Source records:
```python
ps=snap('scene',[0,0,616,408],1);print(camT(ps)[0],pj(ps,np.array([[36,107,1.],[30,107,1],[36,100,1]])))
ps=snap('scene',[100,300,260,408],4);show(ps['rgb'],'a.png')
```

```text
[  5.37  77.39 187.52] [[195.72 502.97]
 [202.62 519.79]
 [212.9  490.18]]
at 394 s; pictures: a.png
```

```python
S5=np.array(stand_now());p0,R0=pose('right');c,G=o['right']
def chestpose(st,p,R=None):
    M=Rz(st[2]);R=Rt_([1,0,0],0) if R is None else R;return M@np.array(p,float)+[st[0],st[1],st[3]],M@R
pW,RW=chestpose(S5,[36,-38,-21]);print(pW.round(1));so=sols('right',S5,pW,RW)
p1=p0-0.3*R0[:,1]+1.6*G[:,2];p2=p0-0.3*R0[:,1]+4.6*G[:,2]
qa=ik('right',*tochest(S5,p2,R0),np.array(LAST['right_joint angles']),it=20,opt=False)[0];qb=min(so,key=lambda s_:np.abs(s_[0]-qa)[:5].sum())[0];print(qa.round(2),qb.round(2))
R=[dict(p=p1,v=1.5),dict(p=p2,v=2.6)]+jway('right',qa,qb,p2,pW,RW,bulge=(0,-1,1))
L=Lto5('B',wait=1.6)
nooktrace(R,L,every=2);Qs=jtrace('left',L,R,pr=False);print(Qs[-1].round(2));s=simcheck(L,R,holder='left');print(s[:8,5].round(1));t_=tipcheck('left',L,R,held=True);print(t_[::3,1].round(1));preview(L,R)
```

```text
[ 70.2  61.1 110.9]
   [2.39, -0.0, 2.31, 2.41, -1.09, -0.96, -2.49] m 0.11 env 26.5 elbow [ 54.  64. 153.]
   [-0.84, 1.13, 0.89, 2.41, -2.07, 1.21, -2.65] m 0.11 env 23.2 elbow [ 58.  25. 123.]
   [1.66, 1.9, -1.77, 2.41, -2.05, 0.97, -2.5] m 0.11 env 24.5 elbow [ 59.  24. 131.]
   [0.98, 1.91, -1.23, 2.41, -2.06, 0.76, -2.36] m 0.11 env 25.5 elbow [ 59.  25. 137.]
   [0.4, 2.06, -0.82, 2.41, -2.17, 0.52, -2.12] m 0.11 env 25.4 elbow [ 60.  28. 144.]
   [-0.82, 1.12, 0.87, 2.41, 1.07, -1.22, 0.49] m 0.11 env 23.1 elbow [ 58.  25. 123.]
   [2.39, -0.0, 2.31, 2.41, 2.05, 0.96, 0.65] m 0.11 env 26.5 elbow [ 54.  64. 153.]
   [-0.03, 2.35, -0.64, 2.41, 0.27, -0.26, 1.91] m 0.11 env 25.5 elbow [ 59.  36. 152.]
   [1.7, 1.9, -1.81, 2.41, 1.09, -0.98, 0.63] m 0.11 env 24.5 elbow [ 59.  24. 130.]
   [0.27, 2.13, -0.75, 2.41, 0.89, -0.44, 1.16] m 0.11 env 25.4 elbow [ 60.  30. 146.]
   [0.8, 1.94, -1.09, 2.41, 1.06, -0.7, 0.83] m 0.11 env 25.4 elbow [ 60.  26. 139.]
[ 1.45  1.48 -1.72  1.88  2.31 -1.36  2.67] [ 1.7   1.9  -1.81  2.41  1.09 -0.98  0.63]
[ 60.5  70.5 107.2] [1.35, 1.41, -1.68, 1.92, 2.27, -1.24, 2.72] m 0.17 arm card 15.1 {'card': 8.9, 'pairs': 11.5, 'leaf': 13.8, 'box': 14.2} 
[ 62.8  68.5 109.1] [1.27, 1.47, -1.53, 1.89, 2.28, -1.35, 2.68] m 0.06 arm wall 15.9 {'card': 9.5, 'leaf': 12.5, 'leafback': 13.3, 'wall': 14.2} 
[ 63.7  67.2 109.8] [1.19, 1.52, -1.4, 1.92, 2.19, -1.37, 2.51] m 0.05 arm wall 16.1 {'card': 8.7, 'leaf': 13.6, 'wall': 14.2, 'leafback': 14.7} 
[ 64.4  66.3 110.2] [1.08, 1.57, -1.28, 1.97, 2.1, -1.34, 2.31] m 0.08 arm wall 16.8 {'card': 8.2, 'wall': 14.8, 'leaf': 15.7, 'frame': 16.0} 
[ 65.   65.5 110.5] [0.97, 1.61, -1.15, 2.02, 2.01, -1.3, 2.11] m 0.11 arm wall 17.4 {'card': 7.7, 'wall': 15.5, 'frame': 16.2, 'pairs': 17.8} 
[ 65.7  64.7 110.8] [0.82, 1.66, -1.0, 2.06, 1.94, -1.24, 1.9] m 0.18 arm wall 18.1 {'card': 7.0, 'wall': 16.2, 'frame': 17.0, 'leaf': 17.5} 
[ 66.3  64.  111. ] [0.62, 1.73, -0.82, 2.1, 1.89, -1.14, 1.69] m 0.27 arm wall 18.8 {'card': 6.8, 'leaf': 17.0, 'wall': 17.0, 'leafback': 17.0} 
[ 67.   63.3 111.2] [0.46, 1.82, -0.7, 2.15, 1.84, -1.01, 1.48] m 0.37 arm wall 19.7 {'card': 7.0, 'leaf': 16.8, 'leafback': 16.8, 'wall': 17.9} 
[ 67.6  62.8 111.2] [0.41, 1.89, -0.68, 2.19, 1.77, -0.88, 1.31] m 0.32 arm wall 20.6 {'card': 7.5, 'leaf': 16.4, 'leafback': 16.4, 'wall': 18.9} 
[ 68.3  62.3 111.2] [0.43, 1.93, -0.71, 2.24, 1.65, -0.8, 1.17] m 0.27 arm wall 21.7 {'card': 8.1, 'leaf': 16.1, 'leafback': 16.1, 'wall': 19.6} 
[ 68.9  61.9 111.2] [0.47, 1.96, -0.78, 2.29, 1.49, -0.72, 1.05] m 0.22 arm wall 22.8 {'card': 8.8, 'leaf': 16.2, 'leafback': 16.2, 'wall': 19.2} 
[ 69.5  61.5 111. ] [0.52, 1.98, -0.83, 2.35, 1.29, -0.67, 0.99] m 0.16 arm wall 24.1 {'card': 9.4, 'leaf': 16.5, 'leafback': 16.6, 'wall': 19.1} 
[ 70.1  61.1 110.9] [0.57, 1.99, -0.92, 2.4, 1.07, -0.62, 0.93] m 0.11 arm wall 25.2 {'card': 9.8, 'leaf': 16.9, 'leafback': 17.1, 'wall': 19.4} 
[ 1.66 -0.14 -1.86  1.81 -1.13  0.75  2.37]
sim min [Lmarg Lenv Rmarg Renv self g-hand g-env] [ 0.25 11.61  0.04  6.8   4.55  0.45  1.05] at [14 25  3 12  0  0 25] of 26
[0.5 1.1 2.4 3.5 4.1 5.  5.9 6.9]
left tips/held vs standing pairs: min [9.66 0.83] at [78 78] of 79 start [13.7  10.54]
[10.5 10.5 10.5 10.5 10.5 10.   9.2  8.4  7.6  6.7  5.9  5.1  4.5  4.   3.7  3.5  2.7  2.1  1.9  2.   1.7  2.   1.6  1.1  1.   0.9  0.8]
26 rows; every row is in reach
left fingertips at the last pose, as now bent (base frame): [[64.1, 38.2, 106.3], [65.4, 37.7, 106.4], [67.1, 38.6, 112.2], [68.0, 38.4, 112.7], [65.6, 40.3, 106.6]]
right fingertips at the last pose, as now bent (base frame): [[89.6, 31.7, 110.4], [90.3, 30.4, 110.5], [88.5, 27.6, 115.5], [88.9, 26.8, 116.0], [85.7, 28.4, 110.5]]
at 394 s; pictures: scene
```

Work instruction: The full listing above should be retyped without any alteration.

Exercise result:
```python
ps=snap('scene',[0,0,616,408],1);print(camT(ps)[0],pj(ps,np.array([[36,107,1.],[30,107,1],[36,100,1]])))
ps=snap('scene',[100,300,260,408],4);show(ps['rgb'],'a.png')
```

```text
[  5.37  77.39 187.52] [[195.72 502.97]
 [202.62 519.79]
 [212.9  490.18]]
at 394 s; pictures: a.png
```

```python
S5=np.array(stand_now());p0,R0=pose('right');c,G=o['right']
def chestpose(st,p,R=None):
    M=Rz(st[2]);R=Rt_([1,0,0],0) if R is None else R;return M@np.array(p,float)+[st[0],st[1],st[3]],M@R
pW,RW=chestpose(S5,[36,-38,-21]);print(pW.round(1));so=sols('right',S5,pW,RW)
p1=p0-0.3*R0[:,1]+1.6*G[:,2];p2=p0-0.3*R0[:,1]+4.6*G[:,2]
qa=ik('right',*tochest(S5,p2,R0),np.array(LAST['right_joint angles']),it=20,opt=False)[0];qb=min(so,key=lambda s_:np.abs(s_[0]-qa)[:5].sum())[0];print(qa.round(2),qb.round(2))
R=[dict(p=p1,v=1.5),dict(p=p2,v=2.6)]+jway('right',qa,qb,p2,pW,RW,bulge=(0,-1,1))
L=Lto5('B',wait=1.6)
nooktrace(R,L,every=2);Qs=jtrace('left',L,R,pr=False);print(Qs[-1].round(2));s=simcheck(L,R,holder='left');print(s[:8,5].round(1));t_=tipcheck('left',L,R,held=True);print(t_[::3,1].round(1));preview(L,R)
```

```text
[ 70.2  61.1 110.9]
   [2.39, -0.0, 2.31, 2.41, -1.09, -0.96, -2.49] m 0.11 env 26.5 elbow [ 54.  64. 153.]
   [-0.84, 1.13, 0.89, 2.41, -2.07, 1.21, -2.65] m 0.11 env 23.2 elbow [ 58.  25. 123.]
   [1.66, 1.9, -1.77, 2.41, -2.05, 0.97, -2.5] m 0.11 env 24.5 elbow [ 59.  24. 131.]
   [0.98, 1.91, -1.23, 2.41, -2.06, 0.76, -2.36] m 0.11 env 25.5 elbow [ 59.  25. 137.]
   [0.4, 2.06, -0.82, 2.41, -2.17, 0.52, -2.12] m 0.11 env 25.4 elbow [ 60.  28. 144.]
   [-0.82, 1.12, 0.87, 2.41, 1.07, -1.22, 0.49] m 0.11 env 23.1 elbow [ 58.  25. 123.]
   [2.39, -0.0, 2.31, 2.41, 2.05, 0.96, 0.65] m 0.11 env 26.5 elbow [ 54.  64. 153.]
   [-0.03, 2.35, -0.64, 2.41, 0.27, -0.26, 1.91] m 0.11 env 25.5 elbow [ 59.  36. 152.]
   [1.7, 1.9, -1.81, 2.41, 1.09, -0.98, 0.63] m 0.11 env 24.5 elbow [ 59.  24. 130.]
   [0.27, 2.13, -0.75, 2.41, 0.89, -0.44, 1.16] m 0.11 env 25.4 elbow [ 60.  30. 146.]
   [0.8, 1.94, -1.09, 2.41, 1.06, -0.7, 0.83] m 0.11 env 25.4 elbow [ 60.  26. 139.]
[ 1.45  1.48 -1.72  1.88  2.31 -1.36  2.67] [ 1.7   1.9  -1.81  2.41  1.09 -0.98  0.63]
[ 60.5  70.5 107.2] [1.35, 1.41, -1.68, 1.92, 2.27, -1.24, 2.72] m 0.17 arm card 15.1 {'card': 8.9, 'pairs': 11.5, 'leaf': 13.8, 'box': 14.2} 
[ 62.8  68.5 109.1] [1.27, 1.47, -1.53, 1.89, 2.28, -1.35, 2.68] m 0.06 arm wall 15.9 {'card': 9.5, 'leaf': 12.5, 'leafback': 13.3, 'wall': 14.2} 
[ 63.7  67.2 109.8] [1.19, 1.52, -1.4, 1.92, 2.19, -1.37, 2.51] m 0.05 arm wall 16.1 {'card': 8.7, 'leaf': 13.6, 'wall': 14.2, 'leafback': 14.7} 
[ 64.4  66.3 110.2] [1.08, 1.57, -1.28, 1.97, 2.1, -1.34, 2.31] m 0.08 arm wall 16.8 {'card': 8.2, 'wall': 14.8, 'leaf': 15.7, 'frame': 16.0} 
[ 65.   65.5 110.5] [0.97, 1.61, -1.15, 2.02, 2.01, -1.3, 2.11] m 0.11 arm wall 17.4 {'card': 7.7, 'wall': 15.5, 'frame': 16.2, 'pairs': 17.8} 
[ 65.7  64.7 110.8] [0.82, 1.66, -1.0, 2.06, 1.94, -1.24, 1.9] m 0.18 arm wall 18.1 {'card': 7.0, 'wall': 16.2, 'frame': 17.0, 'leaf': 17.5} 
[ 66.3  64.  111. ] [0.62, 1.73, -0.82, 2.1, 1.89, -1.14, 1.69] m 0.27 arm wall 18.8 {'card': 6.8, 'leaf': 17.0, 'wall': 17.0, 'leafback': 17.0} 
[ 67.   63.3 111.2] [0.46, 1.82, -0.7, 2.15, 1.84, -1.01, 1.48] m 0.37 arm wall 19.7 {'card': 7.0, 'leaf': 16.8, 'leafback': 16.8, 'wall': 17.9} 
[ 67.6  62.8 111.2] [0.41, 1.89, -0.68, 2.19, 1.77, -0.88, 1.31] m 0.32 arm wall 20.6 {'card': 7.5, 'leaf': 16.4, 'leafback': 16.4, 'wall': 18.9} 
[ 68.3  62.3 111.2] [0.43, 1.93, -0.71, 2.24, 1.65, -0.8, 1.17] m 0.27 arm wall 21.7 {'card': 8.1, 'leaf': 16.1, 'leafback': 16.1, 'wall': 19.6} 
[ 68.9  61.9 111.2] [0.47, 1.96, -0.78, 2.29, 1.49, -0.72, 1.05] m 0.22 arm wall 22.8 {'card': 8.8, 'leaf': 16.2, 'leafback': 16.2, 'wall': 19.2} 
[ 69.5  61.5 111. ] [0.52, 1.98, -0.83, 2.35, 1.29, -0.67, 0.99] m 0.16 arm wall 24.1 {'card': 9.4, 'leaf': 16.5, 'leafback': 16.6, 'wall': 19.1} 
[ 70.1  61.1 110.9] [0.57, 1.99, -0.92, 2.4, 1.07, -0.62, 0.93] m 0.11 arm wall 25.2 {'card': 9.8, 'leaf': 16.9, 'leafback': 17.1, 'wall': 19.4} 
[ 1.66 -0.14 -1.86  1.81 -1.13  0.75  2.37]
sim min [Lmarg Lenv Rmarg Renv self g-hand g-env] [ 0.25 11.61  0.04  6.8   4.55  0.45  1.05] at [14 25  3 12  0  0 25] of 26
[0.5 1.1 2.4 3.5 4.1 5.  5.9 6.9]
left tips/held vs standing pairs: min [9.66 0.83] at [78 78] of 79 start [13.7  10.54]
[10.5 10.5 10.5 10.5 10.5 10.   9.2  8.4  7.6  6.7  5.9  5.1  4.5  4.   3.7  3.5  2.7  2.1  1.9  2.   1.7  2.   1.6  1.1  1.   0.9  0.8]
26 rows; every row is in reach
left fingertips at the last pose, as now bent (base frame): [[64.1, 38.2, 106.3], [65.4, 37.7, 106.4], [67.1, 38.6, 112.2], [68.0, 38.4, 112.7], [65.6, 40.3, 106.6]]
right fingertips at the last pose, as now bent (base frame): [[89.6, 31.7, 110.4], [90.3, 30.4, 110.5], [88.5, 27.6, 115.5], [88.9, 26.8, 116.0], [85.7, 28.4, 110.5]]
at 394 s; pictures: scene
```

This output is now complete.